According to an article by Eva Fu for The Dajiyuan, translated by Zhang Zijun, this mysterious project—participated in by numerous top medical experts—is described as a path to longevity, representing the latest attempt in nearly a century to provide internal healthcare privileges to the CCP’s top leadership.

This year, during a conversation between CCP leader Xi Jinping and Russian President Vladimir Putin, the two discussed extending life through multiple-organ transplants and even mentioned that human life expectancy could be extended to 150 years. This exchange was captured because a microphone wasn’t turned off, pushing the long-obscure project into the public spotlight.

Following the claim that “people can live to 150 years,” clues point to a premier military hospital in Beijing and the CCP’s “981 Project.” Further investigation sounded the alarm. Researchers noted that the hospital’s history and its now-deleted descriptions about “organ function regeneration” may indicate a far darker practice: harvesting organs from living people.

Fighting Against Death

On September 3, 2025, an open microphone from state broadcaster CCTV caught a conversation between Xi Jinping and Russian and North Korean leaders while they watched a grand military parade in Tiananmen Square.

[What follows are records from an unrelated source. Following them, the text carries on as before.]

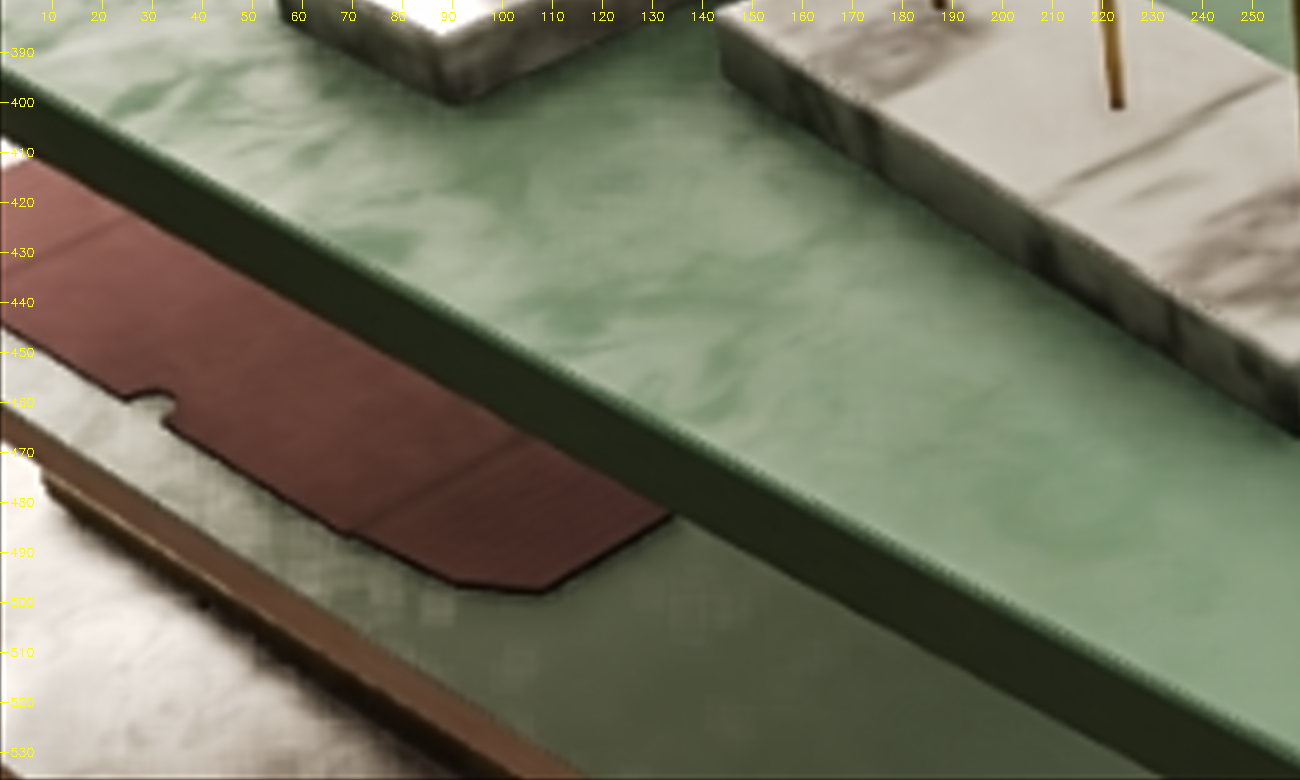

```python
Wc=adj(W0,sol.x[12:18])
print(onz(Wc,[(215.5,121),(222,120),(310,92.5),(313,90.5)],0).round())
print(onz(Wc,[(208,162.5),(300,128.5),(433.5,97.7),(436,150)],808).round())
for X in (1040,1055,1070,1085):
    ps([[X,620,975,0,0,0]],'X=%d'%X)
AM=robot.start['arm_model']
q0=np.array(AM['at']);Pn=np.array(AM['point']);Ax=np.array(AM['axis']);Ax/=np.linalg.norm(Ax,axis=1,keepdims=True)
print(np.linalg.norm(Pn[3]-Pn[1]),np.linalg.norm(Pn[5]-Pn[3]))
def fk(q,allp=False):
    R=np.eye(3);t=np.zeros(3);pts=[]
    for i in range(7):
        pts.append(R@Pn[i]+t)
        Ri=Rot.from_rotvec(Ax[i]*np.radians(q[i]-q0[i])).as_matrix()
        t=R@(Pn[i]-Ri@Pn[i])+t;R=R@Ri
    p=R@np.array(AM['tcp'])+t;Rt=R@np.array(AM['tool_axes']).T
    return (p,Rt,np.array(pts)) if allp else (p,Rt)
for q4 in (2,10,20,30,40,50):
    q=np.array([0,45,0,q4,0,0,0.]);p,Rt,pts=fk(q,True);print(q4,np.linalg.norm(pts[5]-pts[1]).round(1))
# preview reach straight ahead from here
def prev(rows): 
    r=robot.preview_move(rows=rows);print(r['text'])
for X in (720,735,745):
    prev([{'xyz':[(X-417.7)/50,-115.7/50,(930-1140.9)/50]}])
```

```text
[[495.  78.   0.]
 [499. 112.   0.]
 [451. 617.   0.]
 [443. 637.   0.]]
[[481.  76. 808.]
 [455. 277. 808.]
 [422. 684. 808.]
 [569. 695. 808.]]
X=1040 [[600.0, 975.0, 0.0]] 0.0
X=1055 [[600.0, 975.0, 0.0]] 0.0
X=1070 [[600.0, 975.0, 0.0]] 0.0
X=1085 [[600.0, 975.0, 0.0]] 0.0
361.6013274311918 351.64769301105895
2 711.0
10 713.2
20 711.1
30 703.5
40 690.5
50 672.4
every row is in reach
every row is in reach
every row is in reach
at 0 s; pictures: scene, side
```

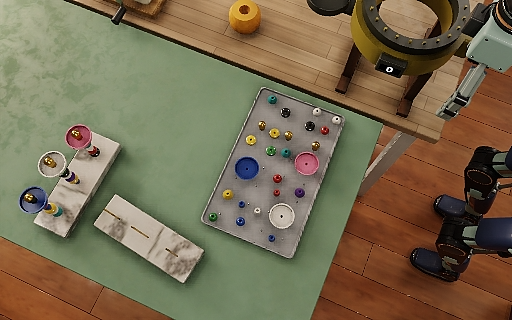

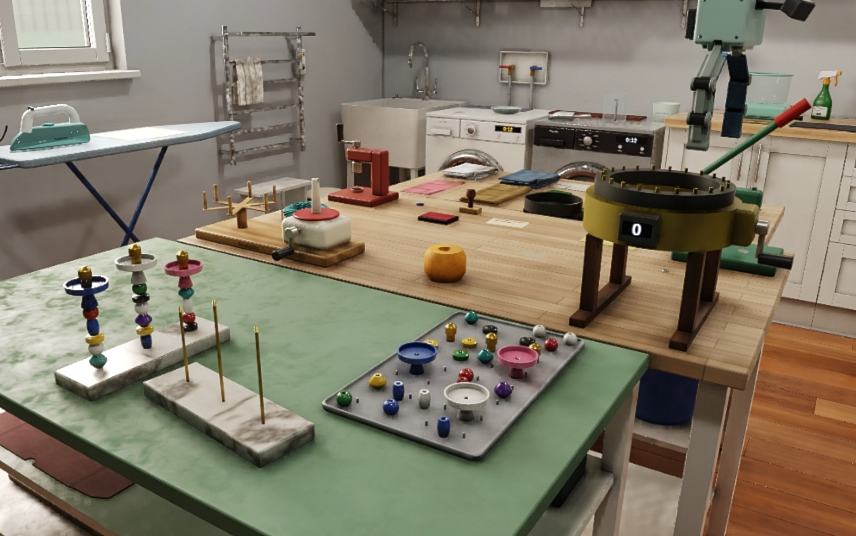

“In the past, people rarely lived to 70, but now at 70 they’re like children,” Xi Jinping told Russian President Vladimir Putin. Putin replied that continuous organ transplantation can make a person increasingly youthful. Both Putin and Xi are 72 years old.

Xi added: “Some predict that in this century, humans may be able to live to 150 years.” His voice then drifted off-screen.

This idea of life extension can be traced back to a one-minute promotional video from Beijing’s 301 Hospital in 2019. The hospital’s full name is the General Hospital of the People’s Liberation Army, the most elite military hospital in China, dedicated to providing medical care to the CCP’s top leadership.

In the video, the narrator referred to the “981 Project” as a “150-year longevity project to fight death.”

The advertisement claimed that the hospital has spent over sixty years developing a healthcare system combining “the essence of traditional Chinese health culture with advanced Western medical technology.” The narrator asserted that this medical system—designed exclusively for the CCP elite—has been “validated in practice” and is “remarkably effective,” presenting a data chart showing that the average life expectancy of CCP leaders is “far higher than that of leaders of developed Western countries during the same period,” by at least ten years.

Such bold claims deeply alarmed medical ethicists.

Dr. Torsten Trey, Executive Director of Doctors Against Forced Organ Harvesting (DAFOH), based in Washington, D.C., told The Dajiyuan: “Diseases are not like light switches that can be turned on and off at will. Talking about how to stay in power and live to 150 is one thing, but in practice, how exactly do they plan to achieve this?”

Organs Available on Demand

The “how to achieve it” is precisely what the CCP-backed “981 Project” attempts to solve.

Public records show that the “981 Senior-Leader Health Project” began in 2005, built on “more than eighty years of red healthcare history.” According to descriptions previously available in China’s information database (later deleted), it is a “pilot project” led by senior medical officials of the CCP military, concentrating “the nation’s highest-level medical resources” and top medical talent.

The project’s name carries symbolic meaning.

The number “9” is associated with longevity in Chinese, and “81” refers to the founding date of the CCP military on August 1. Zhao Wei, founder and deputy director of the “981 Senior-Leader Health Project,” who once served in the CCP’s Central Military Commission, said in a 2016 interview that “8 plus 1 equals 9, and ‘double nines’ symbolize health and longevity.”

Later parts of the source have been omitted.